The Heretic by David Drake

Shortly after the death of his mother, six year-old Abel Dashian wanders into a locked storage shed. He has a fair idea what he’ll find in there: nishterlaub. Forbidden articles of old and broken technology packed away behind lock and key. Abel is a precocious young lad; he turns the key, ducks into the room and begins exploring. The priests know it’s there, right? They collected it and put it away. So long as he doesn’t actually try to use any of it (lock aside), he won’t be acting against Stasis. Six year-old logic, right? When a pair of voices begin to speak to him, Abel assumes it’s the nishterlaub, which it is, in a way. He’s actually being spoken to by a computer and the reconstructed intelligence of a famous general.The General, Raj Whitehall.
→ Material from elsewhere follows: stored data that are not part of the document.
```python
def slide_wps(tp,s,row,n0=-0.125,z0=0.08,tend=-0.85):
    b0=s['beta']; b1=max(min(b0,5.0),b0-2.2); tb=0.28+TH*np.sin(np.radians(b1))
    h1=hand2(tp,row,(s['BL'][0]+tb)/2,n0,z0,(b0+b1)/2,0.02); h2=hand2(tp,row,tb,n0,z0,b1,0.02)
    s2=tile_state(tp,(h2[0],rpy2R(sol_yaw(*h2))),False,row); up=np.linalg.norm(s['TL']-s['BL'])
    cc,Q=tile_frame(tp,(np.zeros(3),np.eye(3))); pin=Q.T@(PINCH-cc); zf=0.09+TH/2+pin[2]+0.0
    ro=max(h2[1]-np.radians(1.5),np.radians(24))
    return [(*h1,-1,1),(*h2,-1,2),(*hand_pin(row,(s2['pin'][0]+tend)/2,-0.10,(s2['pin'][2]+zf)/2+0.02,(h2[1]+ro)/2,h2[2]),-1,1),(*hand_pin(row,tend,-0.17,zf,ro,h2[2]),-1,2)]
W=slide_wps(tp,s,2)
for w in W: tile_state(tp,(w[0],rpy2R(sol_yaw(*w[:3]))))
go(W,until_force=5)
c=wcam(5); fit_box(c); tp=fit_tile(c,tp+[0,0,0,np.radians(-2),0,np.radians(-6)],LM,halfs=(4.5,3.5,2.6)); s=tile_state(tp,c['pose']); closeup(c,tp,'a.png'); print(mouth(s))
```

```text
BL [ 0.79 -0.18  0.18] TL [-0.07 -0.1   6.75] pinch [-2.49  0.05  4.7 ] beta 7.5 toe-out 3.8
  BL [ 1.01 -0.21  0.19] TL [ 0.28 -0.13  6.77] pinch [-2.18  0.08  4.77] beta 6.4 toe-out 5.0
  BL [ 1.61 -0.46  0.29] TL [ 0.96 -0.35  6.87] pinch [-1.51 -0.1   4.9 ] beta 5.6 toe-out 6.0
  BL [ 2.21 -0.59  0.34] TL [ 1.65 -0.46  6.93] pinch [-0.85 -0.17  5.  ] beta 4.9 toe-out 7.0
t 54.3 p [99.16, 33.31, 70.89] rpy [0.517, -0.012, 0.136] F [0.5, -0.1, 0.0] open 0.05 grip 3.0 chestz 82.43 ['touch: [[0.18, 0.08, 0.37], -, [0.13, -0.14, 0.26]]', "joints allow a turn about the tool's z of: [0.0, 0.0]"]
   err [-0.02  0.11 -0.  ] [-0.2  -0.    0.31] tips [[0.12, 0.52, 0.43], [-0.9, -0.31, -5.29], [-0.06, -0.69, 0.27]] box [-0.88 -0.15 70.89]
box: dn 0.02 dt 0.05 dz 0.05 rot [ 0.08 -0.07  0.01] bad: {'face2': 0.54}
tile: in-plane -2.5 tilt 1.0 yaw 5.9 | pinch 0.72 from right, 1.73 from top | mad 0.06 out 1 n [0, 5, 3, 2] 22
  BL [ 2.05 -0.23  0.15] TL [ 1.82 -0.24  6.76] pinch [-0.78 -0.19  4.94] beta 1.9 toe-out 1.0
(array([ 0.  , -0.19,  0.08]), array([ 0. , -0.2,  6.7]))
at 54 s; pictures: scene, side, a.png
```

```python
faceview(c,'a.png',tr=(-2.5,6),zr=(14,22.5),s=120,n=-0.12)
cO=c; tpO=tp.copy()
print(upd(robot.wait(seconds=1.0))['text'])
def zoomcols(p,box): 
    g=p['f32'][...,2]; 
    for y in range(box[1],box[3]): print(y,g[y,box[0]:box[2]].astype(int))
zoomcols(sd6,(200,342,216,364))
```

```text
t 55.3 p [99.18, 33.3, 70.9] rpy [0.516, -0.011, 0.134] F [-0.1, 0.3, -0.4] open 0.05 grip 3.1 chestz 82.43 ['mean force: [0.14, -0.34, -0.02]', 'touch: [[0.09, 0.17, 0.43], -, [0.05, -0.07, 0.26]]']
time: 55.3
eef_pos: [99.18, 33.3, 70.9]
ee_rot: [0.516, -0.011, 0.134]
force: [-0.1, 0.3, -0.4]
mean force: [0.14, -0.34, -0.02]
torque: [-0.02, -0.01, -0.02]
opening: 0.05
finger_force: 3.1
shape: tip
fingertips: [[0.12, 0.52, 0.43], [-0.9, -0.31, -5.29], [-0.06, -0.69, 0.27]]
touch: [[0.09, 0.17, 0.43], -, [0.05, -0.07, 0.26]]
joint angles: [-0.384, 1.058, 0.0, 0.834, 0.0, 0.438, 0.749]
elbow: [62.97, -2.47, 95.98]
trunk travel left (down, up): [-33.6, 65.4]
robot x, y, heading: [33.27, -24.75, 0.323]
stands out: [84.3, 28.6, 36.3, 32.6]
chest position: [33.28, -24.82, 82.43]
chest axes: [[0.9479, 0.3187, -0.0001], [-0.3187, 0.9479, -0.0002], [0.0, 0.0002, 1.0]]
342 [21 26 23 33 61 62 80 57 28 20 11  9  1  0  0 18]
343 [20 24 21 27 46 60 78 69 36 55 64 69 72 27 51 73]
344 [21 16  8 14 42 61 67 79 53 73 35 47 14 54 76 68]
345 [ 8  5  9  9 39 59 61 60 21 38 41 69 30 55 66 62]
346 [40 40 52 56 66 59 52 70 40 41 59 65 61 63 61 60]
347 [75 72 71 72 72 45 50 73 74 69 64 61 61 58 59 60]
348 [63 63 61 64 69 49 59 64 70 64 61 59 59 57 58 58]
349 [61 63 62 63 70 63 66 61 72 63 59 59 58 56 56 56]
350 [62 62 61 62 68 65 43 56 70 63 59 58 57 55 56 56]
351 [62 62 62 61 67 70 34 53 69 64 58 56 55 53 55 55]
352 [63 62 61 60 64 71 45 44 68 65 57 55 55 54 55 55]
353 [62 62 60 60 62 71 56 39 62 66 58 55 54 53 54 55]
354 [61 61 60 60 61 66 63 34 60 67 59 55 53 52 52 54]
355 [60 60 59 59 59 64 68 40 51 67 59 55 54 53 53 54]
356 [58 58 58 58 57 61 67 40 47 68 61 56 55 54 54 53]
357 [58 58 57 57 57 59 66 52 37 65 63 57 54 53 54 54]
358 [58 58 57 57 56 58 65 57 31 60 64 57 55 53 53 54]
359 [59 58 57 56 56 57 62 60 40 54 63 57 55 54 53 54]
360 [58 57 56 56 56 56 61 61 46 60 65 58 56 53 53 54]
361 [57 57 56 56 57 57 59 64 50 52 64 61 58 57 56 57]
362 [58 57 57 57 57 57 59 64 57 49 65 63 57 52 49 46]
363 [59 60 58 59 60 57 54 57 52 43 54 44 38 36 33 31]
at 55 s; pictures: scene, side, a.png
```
They take Abel on a tour of the shed, explaining this item and that based on his reactions, decide he is the one they have been waiting for, the boy who will become the man who will change the course of history.

It’s a lot for a young boy to take in. Convinced he’s gone mad, Abel attempts to bash himself over the head with a stone. Center, the computer, repairs the damage and Abel leaves the shed with a terrible headache and two permanent guests.

A handful of years at a time, the story skips forward, showing us glimpses of Abel’s rise within the ranks of the Scouts, a militia unit attached to the military. It’s not the career his father, Joab Dashian, Military Commander of the district, wanted for him, but there is no doubt Abel has found his niche. Along with his own natural pluck, Center and Raj ensure Abel is an exemplary scout. He is brave and resourceful.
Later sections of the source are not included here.